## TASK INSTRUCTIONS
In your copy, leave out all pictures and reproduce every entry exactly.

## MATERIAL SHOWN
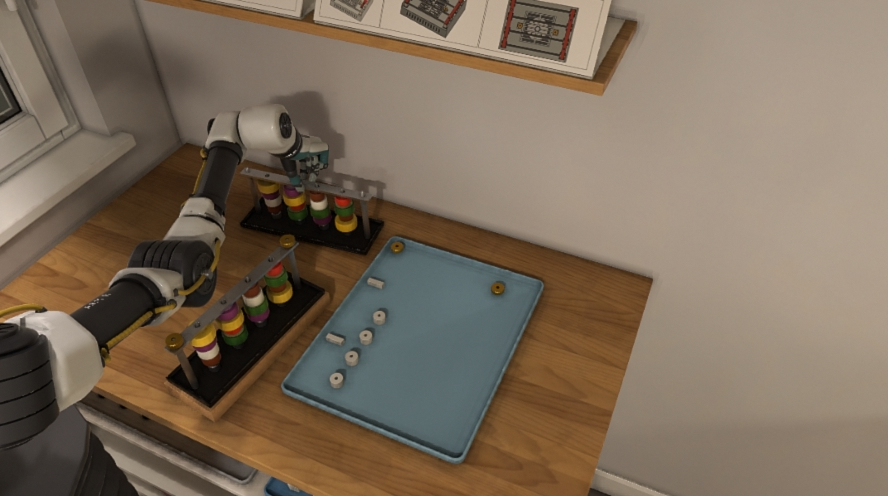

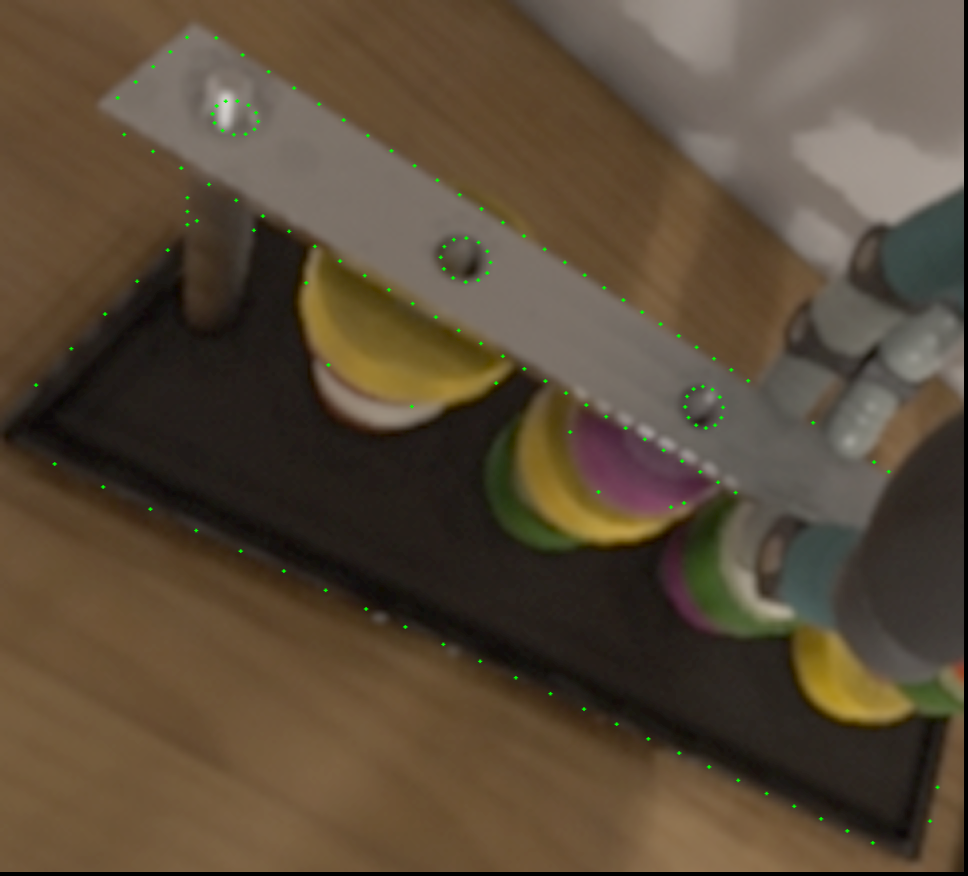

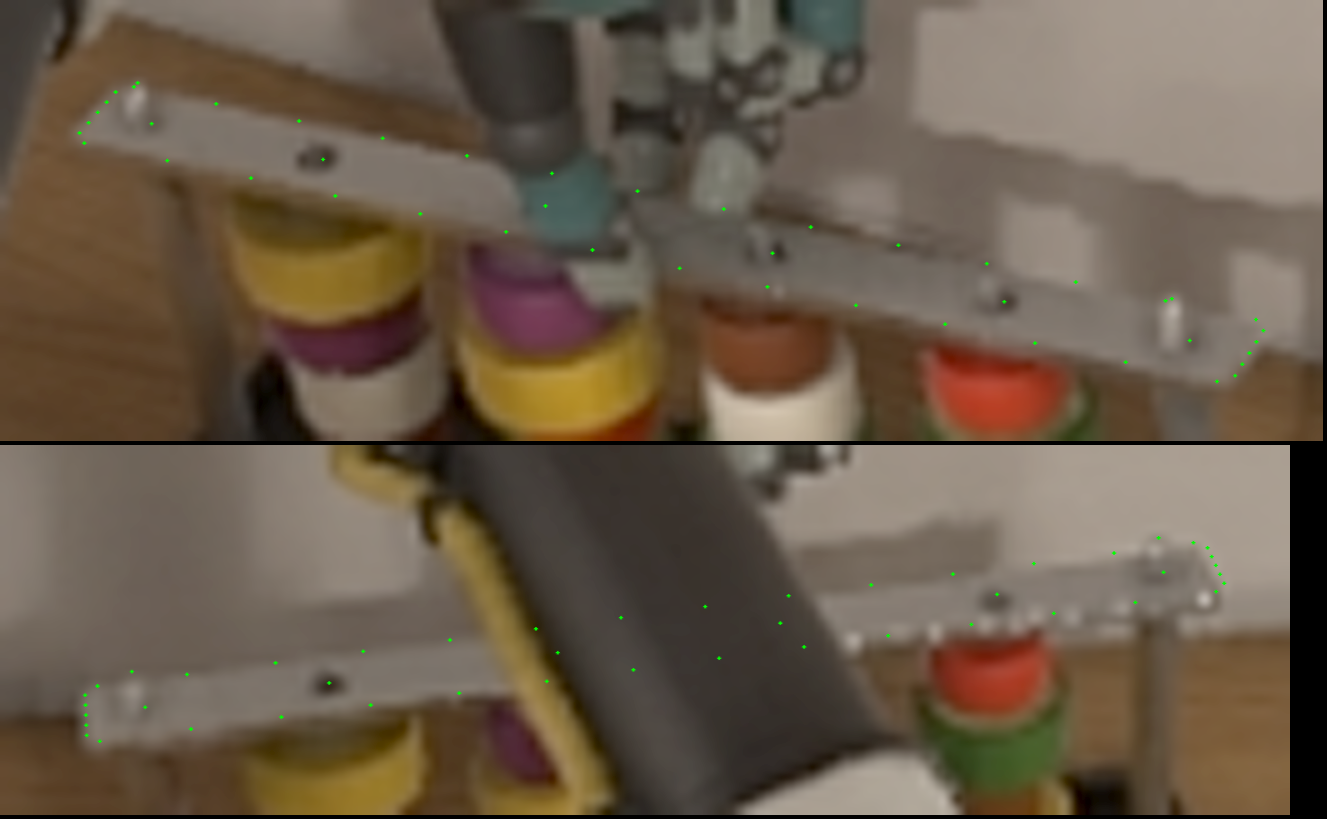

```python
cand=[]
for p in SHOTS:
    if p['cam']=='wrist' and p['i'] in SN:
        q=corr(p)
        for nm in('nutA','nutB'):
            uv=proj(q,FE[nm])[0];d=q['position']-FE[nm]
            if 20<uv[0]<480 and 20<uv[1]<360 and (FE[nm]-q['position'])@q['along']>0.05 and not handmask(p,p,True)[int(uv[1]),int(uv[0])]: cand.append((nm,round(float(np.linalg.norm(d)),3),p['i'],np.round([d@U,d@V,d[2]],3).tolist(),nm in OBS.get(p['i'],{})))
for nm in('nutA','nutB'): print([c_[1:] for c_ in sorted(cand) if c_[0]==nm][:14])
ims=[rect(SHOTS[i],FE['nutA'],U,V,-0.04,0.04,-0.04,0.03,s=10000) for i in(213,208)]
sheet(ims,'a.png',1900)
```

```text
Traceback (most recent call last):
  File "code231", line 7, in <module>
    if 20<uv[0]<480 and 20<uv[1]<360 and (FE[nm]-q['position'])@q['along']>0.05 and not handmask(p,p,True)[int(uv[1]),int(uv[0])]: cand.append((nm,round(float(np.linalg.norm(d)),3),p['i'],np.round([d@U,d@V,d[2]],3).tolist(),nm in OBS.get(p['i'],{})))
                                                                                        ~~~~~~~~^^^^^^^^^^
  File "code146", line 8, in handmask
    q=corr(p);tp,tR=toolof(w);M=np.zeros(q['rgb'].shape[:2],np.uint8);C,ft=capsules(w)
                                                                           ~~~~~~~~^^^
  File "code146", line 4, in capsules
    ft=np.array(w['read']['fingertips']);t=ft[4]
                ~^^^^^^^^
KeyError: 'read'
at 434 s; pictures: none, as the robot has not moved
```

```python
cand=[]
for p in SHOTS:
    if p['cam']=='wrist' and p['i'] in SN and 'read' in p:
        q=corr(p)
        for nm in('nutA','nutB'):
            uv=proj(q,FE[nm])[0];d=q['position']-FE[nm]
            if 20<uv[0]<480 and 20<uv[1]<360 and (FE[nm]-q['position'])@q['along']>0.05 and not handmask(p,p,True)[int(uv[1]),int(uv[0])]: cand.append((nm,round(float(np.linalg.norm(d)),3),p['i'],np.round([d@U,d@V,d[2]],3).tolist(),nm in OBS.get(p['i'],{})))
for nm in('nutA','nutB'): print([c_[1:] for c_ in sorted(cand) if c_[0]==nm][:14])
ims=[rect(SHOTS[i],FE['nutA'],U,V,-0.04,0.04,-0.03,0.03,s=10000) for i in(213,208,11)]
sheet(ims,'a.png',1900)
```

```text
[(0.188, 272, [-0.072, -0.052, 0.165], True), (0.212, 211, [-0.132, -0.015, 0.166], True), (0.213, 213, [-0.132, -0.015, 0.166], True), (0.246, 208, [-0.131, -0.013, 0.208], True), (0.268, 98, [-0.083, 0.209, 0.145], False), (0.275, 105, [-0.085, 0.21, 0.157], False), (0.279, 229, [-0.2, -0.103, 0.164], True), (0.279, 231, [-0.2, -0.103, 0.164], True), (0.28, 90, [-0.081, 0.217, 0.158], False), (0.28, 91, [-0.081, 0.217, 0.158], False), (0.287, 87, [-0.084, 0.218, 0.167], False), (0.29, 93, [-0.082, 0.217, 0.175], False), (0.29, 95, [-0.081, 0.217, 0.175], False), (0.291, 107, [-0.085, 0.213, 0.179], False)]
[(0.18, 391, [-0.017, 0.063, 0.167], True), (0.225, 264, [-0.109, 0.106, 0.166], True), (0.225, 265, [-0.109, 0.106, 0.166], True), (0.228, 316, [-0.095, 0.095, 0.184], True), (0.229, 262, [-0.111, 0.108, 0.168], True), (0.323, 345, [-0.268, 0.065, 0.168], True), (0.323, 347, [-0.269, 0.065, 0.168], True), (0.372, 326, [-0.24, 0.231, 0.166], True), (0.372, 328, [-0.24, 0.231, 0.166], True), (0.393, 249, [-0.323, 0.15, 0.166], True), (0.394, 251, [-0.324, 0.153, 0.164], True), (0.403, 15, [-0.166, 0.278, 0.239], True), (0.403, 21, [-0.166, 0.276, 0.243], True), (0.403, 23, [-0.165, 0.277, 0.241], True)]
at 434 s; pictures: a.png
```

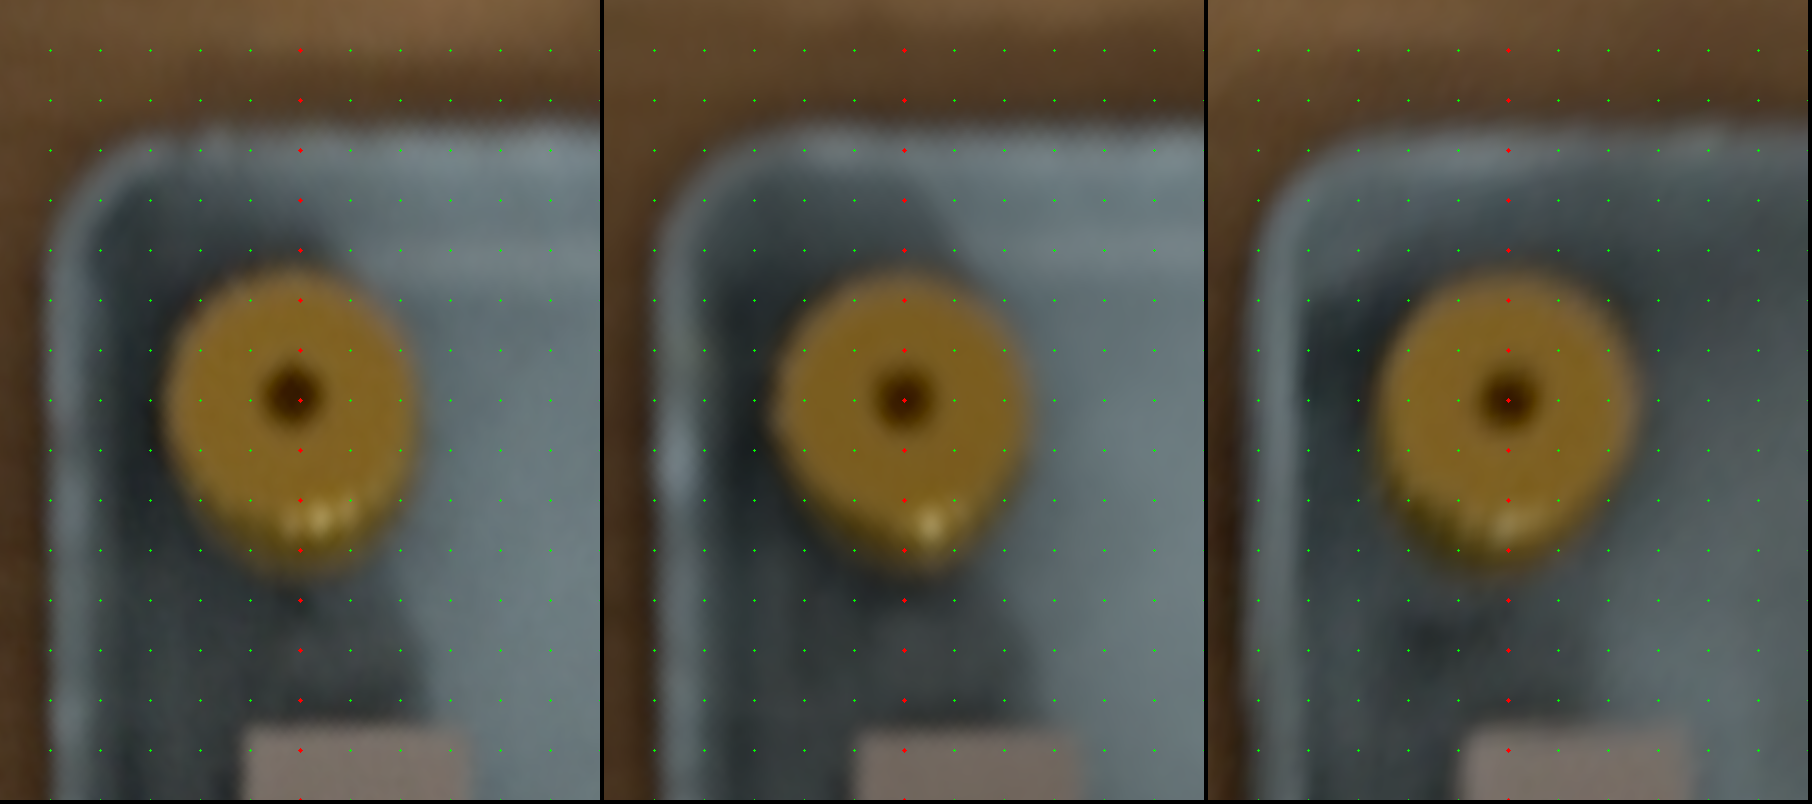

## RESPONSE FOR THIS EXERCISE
```python
cand=[]
for p in SHOTS:
    if p['cam']=='wrist' and p['i'] in SN:
        q=corr(p)
        for nm in('nutA','nutB'):
            uv=proj(q,FE[nm])[0];d=q['position']-FE[nm]
            if 20<uv[0]<480 and 20<uv[1]<360 and (FE[nm]-q['position'])@q['along']>0.05 and not handmask(p,p,True)[int(uv[1]),int(uv[0])]: cand.append((nm,round(float(np.linalg.norm(d)),3),p['i'],np.round([d@U,d@V,d[2]],3).tolist(),nm in OBS.get(p['i'],{})))
for nm in('nutA','nutB'): print([c_[1:] for c_ in sorted(cand) if c_[0]==nm][:14])
ims=[rect(SHOTS[i],FE['nutA'],U,V,-0.04,0.04,-0.04,0.03,s=10000) for i in(213,208)]
sheet(ims,'a.png',1900)
```

```text
Traceback (most recent call last):
  File "code231", line 7, in <module>
    if 20<uv[0]<480 and 20<uv[1]<360 and (FE[nm]-q['position'])@q['along']>0.05 and not handmask(p,p,True)[int(uv[1]),int(uv[0])]: cand.append((nm,round(float(np.linalg.norm(d)),3),p['i'],np.round([d@U,d@V,d[2]],3).tolist(),nm in OBS.get(p['i'],{})))
                                                                                        ~~~~~~~~^^^^^^^^^^
  File "code146", line 8, in handmask
    q=corr(p);tp,tR=toolof(w);M=np.zeros(q['rgb'].shape[:2],np.uint8);C,ft=capsules(w)
                                                                           ~~~~~~~~^^^
  File "code146", line 4, in capsules
    ft=np.array(w['read']['fingertips']);t=ft[4]
                ~^^^^^^^^
KeyError: 'read'
at 434 s; pictures: none, as the robot has not moved
```

```python
cand=[]
for p in SHOTS:
    if p['cam']=='wrist' and p['i'] in SN and 'read' in p:
        q=corr(p)
        for nm in('nutA','nutB'):
            uv=proj(q,FE[nm])[0];d=q['position']-FE[nm]
            if 20<uv[0]<480 and 20<uv[1]<360 and (FE[nm]-q['position'])@q['along']>0.05 and not handmask(p,p,True)[int(uv[1]),int(uv[0])]: cand.append((nm,round(float(np.linalg.norm(d)),3),p['i'],np.round([d@U,d@V,d[2]],3).tolist(),nm in OBS.get(p['i'],{})))
for nm in('nutA','nutB'): print([c_[1:] for c_ in sorted(cand) if c_[0]==nm][:14])
ims=[rect(SHOTS[i],FE['nutA'],U,V,-0.04,0.04,-0.03,0.03,s=10000) for i in(213,208,11)]
sheet(ims,'a.png',1900)
```

```text
[(0.188, 272, [-0.072, -0.052, 0.165], True), (0.212, 211, [-0.132, -0.015, 0.166], True), (0.213, 213, [-0.132, -0.015, 0.166], True), (0.246, 208, [-0.131, -0.013, 0.208], True), (0.268, 98, [-0.083, 0.209, 0.145], False), (0.275, 105, [-0.085, 0.21, 0.157], False), (0.279, 229, [-0.2, -0.103, 0.164], True), (0.279, 231, [-0.2, -0.103, 0.164], True), (0.28, 90, [-0.081, 0.217, 0.158], False), (0.28, 91, [-0.081, 0.217, 0.158], False), (0.287, 87, [-0.084, 0.218, 0.167], False), (0.29, 93, [-0.082, 0.217, 0.175], False), (0.29, 95, [-0.081, 0.217, 0.175], False), (0.291, 107, [-0.085, 0.213, 0.179], False)]
[(0.18, 391, [-0.017, 0.063, 0.167], True), (0.225, 264, [-0.109, 0.106, 0.166], True), (0.225, 265, [-0.109, 0.106, 0.166], True), (0.228, 316, [-0.095, 0.095, 0.184], True), (0.229, 262, [-0.111, 0.108, 0.168], True), (0.323, 345, [-0.268, 0.065, 0.168], True), (0.323, 347, [-0.269, 0.065, 0.168], True), (0.372, 326, [-0.24, 0.231, 0.166], True), (0.372, 328, [-0.24, 0.231, 0.166], True), (0.393, 249, [-0.323, 0.15, 0.166], True), (0.394, 251, [-0.324, 0.153, 0.164], True), (0.403, 15, [-0.166, 0.278, 0.239], True), (0.403, 21, [-0.166, 0.276, 0.243], True), (0.403, 23, [-0.165, 0.277, 0.241], True)]
at 434 s; pictures: a.png
```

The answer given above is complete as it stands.